My fiancée Bethany confessed one night over drinks on our balcony like she was telling me a funny little secret.
“Promise you won’t be mad,” she said, biting her lip and smiling nervously.
I should’ve known right then something was wrong. Nobody says that before good news.
“What is it?” I asked.
She laughed softly. Actually laughed.
“So… remember that girl at your gym? The one always asking you to help her with machines?”
“Rochelle?”
“Yeah.” She grinned proudly. “I hired her.”
I blinked. “You hired her for what?”
“She’s a private investigator. Well… kind of. She does loyalty tests.” Bethany reached for my hand like this was adorable. “I paid her to see if you’d cheat on me.”
For a few seconds I honestly thought she was joking.
“You paid someone to seduce me?”
“It wasn’t like that,” she said quickly. “I just needed peace of mind before the wedding. My friend Khloe did it with her fiancé and caught him on dating apps. I had to know.”
I stared at her while my brain slowly caught up.
“And now,” she continued happily, “I know I can trust you completely.”

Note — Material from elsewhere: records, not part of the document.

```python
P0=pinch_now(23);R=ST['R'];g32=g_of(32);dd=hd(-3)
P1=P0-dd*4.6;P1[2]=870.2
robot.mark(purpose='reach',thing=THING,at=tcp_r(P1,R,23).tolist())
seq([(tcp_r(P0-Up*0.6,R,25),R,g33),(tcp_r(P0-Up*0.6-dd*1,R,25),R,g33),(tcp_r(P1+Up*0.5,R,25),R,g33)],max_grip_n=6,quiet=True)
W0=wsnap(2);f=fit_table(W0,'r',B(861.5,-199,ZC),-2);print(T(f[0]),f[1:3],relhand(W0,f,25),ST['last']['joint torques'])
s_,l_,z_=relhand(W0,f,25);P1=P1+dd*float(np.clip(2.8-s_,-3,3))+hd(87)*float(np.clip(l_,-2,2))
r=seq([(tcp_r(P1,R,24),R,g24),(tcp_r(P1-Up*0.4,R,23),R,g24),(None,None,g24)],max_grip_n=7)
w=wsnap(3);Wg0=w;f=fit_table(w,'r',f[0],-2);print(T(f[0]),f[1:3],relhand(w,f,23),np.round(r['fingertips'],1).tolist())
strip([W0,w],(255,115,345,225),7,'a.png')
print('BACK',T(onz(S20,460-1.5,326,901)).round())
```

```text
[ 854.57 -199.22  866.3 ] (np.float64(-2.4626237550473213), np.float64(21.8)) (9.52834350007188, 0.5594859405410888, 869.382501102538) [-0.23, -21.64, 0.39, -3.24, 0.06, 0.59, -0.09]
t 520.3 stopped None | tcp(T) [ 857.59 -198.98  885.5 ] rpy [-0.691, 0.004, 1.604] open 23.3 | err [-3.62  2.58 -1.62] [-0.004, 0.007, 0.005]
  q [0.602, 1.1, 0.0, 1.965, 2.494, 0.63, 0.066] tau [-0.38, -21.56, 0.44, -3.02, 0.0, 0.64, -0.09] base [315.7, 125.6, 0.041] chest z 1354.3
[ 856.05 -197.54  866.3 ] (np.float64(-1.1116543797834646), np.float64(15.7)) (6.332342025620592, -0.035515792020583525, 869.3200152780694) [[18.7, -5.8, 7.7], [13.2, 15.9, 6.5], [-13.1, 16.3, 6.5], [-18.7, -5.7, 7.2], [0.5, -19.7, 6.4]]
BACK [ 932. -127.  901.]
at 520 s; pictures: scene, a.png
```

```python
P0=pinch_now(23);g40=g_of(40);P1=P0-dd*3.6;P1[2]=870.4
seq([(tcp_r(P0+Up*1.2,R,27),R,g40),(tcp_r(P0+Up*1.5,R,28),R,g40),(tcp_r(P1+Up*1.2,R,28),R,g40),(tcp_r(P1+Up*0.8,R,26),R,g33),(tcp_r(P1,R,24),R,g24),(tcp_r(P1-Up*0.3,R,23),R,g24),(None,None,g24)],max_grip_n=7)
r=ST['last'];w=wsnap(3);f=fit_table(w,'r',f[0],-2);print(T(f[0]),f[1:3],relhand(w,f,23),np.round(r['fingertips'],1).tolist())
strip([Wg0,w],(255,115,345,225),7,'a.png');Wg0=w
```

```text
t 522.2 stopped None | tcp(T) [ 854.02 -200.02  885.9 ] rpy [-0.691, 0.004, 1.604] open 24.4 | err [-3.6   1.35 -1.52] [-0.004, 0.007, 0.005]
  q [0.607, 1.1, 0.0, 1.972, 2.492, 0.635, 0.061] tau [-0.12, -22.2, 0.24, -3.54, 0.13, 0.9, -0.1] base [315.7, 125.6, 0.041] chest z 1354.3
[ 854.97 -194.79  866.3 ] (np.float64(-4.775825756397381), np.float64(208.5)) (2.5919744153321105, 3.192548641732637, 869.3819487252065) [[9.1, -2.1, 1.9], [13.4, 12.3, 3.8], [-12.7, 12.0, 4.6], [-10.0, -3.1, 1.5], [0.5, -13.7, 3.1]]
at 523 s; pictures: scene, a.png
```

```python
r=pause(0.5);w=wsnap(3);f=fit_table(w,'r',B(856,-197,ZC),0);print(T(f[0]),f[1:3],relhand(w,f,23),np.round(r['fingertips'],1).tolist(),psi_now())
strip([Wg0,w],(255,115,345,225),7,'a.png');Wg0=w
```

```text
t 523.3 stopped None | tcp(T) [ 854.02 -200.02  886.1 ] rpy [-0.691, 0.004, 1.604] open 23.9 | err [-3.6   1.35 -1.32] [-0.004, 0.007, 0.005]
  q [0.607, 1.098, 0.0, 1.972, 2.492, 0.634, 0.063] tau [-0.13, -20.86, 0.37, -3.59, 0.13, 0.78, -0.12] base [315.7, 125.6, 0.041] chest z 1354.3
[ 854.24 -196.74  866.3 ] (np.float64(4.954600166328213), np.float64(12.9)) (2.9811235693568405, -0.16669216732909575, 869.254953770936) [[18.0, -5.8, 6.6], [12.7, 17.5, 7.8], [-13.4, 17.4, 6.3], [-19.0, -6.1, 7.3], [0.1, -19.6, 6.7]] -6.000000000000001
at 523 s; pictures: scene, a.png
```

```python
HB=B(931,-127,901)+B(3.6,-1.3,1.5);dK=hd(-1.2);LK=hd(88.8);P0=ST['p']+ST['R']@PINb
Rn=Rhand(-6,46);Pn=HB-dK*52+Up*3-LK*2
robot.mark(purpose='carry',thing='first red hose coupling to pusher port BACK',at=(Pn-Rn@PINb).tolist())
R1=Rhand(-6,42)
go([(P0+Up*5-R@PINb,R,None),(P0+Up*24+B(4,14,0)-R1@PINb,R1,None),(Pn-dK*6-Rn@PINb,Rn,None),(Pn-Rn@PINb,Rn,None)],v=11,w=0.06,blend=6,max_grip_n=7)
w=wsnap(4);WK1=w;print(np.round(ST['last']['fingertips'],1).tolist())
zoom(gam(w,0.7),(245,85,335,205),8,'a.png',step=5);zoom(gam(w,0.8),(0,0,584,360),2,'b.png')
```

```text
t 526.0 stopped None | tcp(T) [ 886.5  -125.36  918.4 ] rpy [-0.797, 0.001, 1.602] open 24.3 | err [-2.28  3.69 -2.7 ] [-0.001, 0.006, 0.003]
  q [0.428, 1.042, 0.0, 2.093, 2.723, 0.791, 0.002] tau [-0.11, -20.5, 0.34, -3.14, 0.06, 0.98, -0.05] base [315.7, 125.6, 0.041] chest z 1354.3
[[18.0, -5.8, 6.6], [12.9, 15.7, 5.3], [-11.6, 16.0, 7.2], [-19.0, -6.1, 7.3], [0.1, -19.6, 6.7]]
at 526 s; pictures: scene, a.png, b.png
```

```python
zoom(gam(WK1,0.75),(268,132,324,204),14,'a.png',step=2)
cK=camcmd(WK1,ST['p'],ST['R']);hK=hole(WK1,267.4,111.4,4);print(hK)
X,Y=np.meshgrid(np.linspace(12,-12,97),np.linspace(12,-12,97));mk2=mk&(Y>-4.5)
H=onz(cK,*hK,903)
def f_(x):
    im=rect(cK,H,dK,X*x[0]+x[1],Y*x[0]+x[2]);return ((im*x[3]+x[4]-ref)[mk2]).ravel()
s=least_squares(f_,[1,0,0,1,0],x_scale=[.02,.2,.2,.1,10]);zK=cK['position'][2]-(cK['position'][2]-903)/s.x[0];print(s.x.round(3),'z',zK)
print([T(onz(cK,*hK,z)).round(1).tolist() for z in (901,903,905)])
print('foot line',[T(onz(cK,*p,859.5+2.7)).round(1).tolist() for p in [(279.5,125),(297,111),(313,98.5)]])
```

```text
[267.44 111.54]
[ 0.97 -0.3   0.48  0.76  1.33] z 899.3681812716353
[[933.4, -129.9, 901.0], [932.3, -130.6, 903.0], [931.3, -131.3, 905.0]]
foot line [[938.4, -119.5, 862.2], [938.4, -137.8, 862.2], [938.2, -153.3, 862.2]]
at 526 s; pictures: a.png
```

That sentence would age horribly.
I didn’t yell. I didn’t explode. I just nodded slowly and took another sip of beer while something cold settled into my chest.
“Interesting,” I said.
“You’re not mad?”
“I’m processing.”
Bethany immediately launched into a long emotional speech about her cheating ex-boyfriend, her father cheating on her mother years ago, her fear of betrayal, her anxiety about marriage. She made herself sound wounded and vulnerable enough that if I hadn’t felt so uncomfortable already, I probably would’ve comforted her.
Instead, I changed the subject.
Later that night, while she slept beside me, I quietly searched through her purse and found Rochelle’s business card.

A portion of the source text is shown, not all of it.